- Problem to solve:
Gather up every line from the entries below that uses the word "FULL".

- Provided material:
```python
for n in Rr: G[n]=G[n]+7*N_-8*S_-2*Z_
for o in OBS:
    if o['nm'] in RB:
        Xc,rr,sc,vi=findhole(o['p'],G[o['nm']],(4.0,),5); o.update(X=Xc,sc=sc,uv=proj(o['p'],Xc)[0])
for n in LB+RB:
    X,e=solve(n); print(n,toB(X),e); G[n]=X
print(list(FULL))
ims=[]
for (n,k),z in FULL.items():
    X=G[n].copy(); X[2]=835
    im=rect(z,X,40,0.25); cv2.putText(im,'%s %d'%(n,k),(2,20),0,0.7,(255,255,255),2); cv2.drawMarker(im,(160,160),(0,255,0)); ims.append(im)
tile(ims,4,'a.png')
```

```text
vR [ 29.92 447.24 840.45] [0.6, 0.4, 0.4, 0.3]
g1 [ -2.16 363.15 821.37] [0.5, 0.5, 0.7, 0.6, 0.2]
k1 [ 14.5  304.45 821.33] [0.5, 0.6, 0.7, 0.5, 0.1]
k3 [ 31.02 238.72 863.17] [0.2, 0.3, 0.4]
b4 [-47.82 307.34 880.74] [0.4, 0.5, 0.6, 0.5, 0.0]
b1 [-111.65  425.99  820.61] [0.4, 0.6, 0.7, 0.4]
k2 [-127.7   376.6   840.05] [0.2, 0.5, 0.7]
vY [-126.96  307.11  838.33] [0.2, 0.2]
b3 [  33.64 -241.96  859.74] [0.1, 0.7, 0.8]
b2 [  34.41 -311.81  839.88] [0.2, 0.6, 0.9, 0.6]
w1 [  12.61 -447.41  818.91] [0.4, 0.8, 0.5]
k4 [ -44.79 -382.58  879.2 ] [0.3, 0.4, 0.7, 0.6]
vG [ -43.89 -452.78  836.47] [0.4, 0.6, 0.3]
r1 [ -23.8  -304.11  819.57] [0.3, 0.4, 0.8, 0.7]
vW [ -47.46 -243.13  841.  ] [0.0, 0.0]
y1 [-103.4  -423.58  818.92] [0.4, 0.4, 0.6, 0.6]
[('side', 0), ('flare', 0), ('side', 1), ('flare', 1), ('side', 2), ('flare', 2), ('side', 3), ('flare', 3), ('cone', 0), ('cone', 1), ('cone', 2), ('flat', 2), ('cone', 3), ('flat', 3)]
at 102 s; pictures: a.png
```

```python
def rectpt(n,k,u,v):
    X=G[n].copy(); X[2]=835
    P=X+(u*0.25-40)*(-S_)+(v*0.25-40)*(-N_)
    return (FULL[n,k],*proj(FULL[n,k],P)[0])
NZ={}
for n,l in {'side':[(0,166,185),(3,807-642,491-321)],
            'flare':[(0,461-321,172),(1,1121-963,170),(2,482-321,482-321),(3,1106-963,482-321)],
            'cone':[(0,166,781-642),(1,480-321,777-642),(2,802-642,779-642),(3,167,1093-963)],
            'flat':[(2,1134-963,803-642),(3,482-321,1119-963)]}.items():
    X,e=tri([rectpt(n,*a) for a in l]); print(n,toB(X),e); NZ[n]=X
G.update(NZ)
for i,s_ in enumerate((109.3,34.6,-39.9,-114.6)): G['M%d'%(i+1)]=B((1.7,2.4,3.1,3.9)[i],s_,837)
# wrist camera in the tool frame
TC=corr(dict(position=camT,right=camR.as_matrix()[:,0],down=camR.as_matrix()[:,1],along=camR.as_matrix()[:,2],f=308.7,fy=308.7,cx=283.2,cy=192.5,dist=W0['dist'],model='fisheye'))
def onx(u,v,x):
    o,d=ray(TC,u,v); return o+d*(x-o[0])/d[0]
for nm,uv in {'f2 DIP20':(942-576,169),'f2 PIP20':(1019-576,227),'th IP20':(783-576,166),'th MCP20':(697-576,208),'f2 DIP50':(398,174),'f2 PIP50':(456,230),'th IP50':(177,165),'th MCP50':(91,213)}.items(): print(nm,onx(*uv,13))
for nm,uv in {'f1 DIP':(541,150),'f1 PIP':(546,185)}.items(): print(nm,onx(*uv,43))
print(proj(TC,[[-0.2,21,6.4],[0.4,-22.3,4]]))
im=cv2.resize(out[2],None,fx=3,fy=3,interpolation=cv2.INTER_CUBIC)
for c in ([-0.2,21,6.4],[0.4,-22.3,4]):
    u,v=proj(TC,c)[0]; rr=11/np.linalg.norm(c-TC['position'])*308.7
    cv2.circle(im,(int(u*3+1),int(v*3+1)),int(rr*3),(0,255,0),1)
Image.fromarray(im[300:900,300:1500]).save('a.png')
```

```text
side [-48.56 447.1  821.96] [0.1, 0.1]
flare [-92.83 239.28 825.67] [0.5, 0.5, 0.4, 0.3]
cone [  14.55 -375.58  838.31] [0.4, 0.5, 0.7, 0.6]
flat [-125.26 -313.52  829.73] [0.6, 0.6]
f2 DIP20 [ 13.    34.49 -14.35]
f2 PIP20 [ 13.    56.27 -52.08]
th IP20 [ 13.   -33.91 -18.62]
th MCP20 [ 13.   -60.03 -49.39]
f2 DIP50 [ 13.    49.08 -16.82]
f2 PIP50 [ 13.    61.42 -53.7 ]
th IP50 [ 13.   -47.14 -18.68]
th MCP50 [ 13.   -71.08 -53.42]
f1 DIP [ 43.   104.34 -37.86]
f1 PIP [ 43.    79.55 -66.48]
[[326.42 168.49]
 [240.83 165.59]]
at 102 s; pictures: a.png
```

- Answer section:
print(list(FULL))
for (n,k),z in FULL.items():
    return (FULL[n,k],*proj(FULL[n,k],P)[0])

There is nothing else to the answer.